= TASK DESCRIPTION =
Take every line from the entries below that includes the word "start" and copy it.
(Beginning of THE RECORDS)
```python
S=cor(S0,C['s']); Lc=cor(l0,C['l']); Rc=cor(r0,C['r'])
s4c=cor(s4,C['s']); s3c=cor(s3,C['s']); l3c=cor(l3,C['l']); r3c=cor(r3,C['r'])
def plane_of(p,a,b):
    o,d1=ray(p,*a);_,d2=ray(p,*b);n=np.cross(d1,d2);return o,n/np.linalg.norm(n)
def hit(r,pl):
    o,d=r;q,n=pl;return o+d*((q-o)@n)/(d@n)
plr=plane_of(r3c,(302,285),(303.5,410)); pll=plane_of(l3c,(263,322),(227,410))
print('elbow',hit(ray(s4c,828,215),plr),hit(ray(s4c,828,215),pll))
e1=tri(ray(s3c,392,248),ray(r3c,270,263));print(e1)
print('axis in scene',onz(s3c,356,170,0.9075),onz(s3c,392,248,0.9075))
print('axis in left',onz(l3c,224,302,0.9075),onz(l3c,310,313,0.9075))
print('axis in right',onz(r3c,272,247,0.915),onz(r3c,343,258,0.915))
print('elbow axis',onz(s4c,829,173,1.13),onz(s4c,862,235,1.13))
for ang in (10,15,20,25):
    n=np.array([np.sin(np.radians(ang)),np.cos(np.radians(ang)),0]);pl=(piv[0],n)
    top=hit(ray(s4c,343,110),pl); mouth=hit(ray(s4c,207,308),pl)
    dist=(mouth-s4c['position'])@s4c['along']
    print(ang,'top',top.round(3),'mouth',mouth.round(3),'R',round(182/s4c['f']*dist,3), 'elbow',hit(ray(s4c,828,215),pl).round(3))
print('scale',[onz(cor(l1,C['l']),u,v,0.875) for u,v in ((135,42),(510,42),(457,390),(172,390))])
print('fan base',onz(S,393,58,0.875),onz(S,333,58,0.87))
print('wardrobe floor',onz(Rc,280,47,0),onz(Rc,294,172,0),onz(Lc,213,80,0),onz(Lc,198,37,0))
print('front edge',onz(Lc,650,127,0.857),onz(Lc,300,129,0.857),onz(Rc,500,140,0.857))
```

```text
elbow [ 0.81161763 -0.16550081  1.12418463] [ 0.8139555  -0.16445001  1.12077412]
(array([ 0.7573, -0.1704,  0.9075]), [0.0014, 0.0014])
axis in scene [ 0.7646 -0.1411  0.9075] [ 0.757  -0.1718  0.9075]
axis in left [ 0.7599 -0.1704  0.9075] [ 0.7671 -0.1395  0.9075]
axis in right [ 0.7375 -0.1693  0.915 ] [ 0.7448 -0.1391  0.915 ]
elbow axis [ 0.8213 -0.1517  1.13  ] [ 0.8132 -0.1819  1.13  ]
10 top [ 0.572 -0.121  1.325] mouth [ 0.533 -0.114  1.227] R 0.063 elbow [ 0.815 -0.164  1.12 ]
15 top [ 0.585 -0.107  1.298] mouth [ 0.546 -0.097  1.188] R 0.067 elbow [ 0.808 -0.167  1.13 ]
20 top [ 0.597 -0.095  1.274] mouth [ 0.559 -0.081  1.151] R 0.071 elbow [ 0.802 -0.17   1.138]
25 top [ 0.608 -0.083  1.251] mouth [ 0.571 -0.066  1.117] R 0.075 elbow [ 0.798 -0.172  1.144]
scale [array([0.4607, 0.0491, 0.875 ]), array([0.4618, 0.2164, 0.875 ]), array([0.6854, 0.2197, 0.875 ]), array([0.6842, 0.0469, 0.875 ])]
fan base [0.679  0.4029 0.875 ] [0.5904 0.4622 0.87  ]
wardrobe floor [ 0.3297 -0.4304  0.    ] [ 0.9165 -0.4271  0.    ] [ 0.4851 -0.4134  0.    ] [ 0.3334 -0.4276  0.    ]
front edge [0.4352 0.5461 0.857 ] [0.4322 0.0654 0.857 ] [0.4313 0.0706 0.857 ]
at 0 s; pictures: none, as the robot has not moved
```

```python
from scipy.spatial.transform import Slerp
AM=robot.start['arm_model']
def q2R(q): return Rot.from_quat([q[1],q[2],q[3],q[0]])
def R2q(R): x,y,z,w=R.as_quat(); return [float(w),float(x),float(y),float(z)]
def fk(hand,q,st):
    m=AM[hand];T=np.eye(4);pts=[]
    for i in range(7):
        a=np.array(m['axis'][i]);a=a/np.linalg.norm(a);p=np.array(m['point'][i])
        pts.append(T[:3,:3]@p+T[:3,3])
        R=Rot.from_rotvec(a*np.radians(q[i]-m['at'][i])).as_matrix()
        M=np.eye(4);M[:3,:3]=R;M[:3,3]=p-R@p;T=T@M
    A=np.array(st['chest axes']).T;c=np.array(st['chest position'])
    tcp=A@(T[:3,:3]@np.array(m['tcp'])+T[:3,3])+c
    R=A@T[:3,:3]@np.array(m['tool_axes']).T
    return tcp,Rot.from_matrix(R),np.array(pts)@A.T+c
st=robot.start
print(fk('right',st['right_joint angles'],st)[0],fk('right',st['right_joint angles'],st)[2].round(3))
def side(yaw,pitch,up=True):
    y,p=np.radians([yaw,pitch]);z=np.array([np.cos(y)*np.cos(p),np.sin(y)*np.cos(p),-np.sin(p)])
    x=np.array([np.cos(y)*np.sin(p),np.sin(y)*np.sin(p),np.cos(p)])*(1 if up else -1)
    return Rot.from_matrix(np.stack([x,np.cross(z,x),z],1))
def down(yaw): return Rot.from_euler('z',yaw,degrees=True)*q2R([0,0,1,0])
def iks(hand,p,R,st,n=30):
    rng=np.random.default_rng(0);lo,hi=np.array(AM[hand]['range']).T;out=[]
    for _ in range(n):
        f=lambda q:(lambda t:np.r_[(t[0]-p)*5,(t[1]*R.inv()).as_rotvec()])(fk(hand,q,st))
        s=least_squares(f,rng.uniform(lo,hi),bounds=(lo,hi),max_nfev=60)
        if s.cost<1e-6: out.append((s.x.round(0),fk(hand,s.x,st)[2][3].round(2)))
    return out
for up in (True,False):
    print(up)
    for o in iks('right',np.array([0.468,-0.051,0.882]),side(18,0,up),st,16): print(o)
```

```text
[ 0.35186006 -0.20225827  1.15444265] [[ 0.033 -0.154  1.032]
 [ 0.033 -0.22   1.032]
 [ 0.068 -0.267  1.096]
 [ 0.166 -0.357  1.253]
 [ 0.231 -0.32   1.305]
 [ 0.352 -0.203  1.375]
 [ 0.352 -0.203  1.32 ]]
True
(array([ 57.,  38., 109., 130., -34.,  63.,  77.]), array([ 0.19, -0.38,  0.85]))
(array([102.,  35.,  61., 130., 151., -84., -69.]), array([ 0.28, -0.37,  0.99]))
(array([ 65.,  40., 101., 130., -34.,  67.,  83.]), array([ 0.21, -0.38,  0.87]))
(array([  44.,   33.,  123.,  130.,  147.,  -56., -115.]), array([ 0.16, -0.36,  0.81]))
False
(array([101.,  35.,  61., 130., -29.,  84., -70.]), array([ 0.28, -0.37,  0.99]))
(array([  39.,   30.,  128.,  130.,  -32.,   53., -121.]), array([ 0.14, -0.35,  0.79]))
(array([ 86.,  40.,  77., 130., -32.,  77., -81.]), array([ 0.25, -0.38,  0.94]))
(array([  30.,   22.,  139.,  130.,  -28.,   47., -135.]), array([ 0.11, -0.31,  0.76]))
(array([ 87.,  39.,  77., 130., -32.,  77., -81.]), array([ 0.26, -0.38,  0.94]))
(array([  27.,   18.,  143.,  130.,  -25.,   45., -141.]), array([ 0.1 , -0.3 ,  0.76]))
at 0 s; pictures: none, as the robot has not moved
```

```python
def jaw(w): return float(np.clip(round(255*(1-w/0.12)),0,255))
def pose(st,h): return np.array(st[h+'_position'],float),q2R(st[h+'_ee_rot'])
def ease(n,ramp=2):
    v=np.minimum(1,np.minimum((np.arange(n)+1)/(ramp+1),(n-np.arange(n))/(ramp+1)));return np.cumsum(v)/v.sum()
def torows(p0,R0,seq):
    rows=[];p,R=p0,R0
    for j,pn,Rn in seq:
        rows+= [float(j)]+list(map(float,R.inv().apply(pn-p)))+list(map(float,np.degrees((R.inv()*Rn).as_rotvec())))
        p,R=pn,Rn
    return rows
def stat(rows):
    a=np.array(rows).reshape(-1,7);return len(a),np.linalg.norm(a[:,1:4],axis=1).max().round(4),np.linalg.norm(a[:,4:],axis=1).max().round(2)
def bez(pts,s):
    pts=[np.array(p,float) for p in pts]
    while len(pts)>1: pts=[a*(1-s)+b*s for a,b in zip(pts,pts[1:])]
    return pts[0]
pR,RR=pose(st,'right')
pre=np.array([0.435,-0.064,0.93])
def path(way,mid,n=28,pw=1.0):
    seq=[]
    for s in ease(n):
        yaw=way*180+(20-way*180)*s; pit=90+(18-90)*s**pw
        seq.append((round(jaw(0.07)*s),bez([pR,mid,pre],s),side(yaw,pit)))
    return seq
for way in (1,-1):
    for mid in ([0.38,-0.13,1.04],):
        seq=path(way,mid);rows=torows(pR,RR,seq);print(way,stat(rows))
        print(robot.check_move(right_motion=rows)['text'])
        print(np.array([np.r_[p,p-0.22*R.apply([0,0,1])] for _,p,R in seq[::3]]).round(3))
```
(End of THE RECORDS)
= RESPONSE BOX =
AM=robot.start['arm_model']
st=robot.start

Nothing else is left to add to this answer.